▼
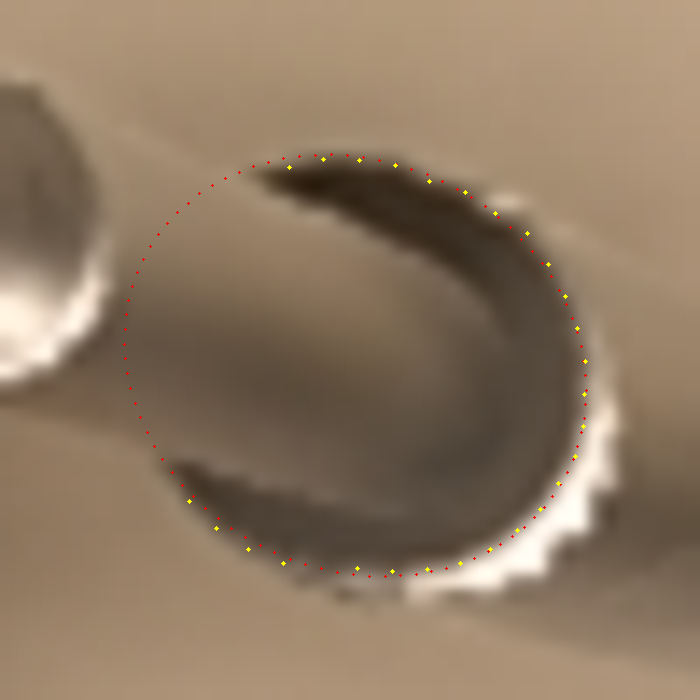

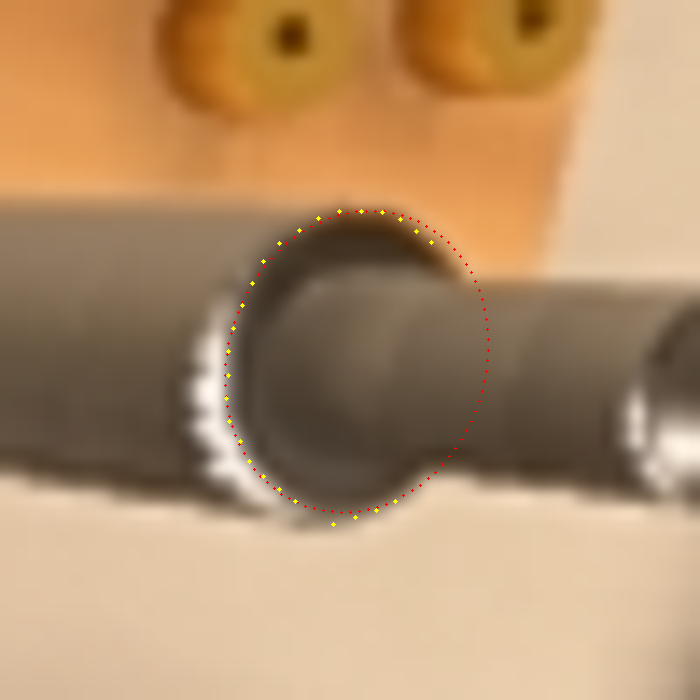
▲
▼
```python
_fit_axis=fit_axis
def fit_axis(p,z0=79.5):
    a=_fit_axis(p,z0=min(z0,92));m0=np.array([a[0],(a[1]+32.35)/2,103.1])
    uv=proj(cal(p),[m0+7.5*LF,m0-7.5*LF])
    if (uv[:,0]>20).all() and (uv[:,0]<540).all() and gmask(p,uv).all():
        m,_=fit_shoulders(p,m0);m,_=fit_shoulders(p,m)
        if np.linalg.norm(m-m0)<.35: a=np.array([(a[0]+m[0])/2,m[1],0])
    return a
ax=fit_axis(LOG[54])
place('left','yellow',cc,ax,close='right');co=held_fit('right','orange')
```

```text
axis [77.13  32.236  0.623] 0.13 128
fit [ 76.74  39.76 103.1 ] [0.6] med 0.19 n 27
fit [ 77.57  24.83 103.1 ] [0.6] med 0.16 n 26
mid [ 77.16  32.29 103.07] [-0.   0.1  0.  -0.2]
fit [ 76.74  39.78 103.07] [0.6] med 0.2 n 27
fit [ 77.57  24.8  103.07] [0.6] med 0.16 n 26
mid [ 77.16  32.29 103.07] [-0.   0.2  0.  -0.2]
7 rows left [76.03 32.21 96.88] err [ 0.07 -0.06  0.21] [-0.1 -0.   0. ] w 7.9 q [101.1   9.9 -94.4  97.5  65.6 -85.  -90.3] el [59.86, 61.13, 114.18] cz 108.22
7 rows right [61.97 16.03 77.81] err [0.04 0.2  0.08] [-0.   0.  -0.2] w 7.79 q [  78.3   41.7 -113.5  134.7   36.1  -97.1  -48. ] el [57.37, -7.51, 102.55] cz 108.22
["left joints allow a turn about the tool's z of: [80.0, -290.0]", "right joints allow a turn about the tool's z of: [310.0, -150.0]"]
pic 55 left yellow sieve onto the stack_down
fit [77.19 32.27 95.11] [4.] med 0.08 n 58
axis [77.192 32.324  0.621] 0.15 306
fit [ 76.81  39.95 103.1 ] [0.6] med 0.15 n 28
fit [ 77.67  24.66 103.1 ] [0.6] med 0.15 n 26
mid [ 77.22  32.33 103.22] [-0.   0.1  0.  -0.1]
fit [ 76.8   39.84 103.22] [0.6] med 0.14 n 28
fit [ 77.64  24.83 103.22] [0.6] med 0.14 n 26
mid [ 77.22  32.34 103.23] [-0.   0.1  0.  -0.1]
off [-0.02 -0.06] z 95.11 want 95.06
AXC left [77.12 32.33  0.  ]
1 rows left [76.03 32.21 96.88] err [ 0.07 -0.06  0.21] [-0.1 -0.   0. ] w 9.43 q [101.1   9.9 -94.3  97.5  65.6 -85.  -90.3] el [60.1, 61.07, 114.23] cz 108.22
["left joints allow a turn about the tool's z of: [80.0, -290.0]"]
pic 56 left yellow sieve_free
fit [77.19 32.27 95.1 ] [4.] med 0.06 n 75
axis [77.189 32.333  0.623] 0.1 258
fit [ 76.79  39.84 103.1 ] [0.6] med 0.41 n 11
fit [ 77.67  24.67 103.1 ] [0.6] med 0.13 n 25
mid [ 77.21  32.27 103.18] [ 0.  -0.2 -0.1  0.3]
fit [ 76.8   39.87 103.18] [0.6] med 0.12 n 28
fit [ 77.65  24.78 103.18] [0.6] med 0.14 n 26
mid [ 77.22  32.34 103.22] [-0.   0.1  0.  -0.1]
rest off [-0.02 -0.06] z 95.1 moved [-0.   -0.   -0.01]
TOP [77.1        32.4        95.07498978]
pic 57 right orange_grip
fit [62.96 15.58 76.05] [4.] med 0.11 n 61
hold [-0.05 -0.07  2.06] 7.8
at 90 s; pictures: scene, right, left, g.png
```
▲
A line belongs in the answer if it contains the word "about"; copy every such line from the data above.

["left joints allow a turn about the tool's z of: [80.0, -290.0]", "right joints allow a turn about the tool's z of: [310.0, -150.0]"]
["left joints allow a turn about the tool's z of: [80.0, -290.0]"]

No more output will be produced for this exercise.